As a teenager I always kept myself busy during the summers with a job. Living overseas I taught English, I was a lifeguard, I taught swim lessons, and I even worked at a McDonald’s in Japan and I would have to yell “irasshaimasu” when people walked through the door! It was a great way to get out of the house, socialize, and make some extra cash. But did I save any of that?! Pshhh! I was too busy blowing that on karaoke and cute clothes in Tokyo!
I wish as a teen someone would have taught me good money habits. You know, the whole saving and investing thing?! I didn’t even know what investing meant back then. Now, whenever I have the opportunity to talk to teens about the power of saving and investing, after the initial eye-rolls, I see that aha! moment in their eyes. And here is why I very often recommend a Roth IRA to stash their summer cash!
Future Benefits of a Roth IRA
As long as your teen has earned income, meaning they reported their earnings to the IRS, they are able to contribute to a Roth IRA. The greatest benefit they have when it comes to investing now is time. Take a 15-year old who invests $2,500 into a Roth at the beginning of every summer. By the time they go off to college, assuming a 6% annual return, their investment would be worth $11,025! If they left it in there until age 65, having only contributed those first 3 years, their Roth IRA would be worth $205,100. That is the power of investing!!
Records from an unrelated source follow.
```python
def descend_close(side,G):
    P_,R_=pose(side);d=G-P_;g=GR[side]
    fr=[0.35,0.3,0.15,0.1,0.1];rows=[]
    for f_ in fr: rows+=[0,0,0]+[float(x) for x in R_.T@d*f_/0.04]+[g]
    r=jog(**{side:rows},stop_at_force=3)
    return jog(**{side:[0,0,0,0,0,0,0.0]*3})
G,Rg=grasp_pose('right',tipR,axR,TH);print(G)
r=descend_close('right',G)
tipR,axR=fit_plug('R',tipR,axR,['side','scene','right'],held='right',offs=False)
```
The other amazing benefit to Roth IRAs are that while your teen doesn’t receive a tax deduction for contributing, they really don’t need the tax deduction. And since they are putting in money that has already been taxed, their investment grows 100% tax-free! So when retirement does roll around (age 59 1/2 to be exact), that $205,100 sitting in there can come out without any worry about taxes.
Roth IRA – Not Just For Retirement
While the Roth IRA is technically a retirement account, it can be used on other things as well. As long as the account has been open for at least five years, a distribution can be made penalty-free and tax-free for a first-time home purchase up to $10,000 of earnings. Another benefit is that a Roth IRA can be used to pay for qualified education expenses without a penalty.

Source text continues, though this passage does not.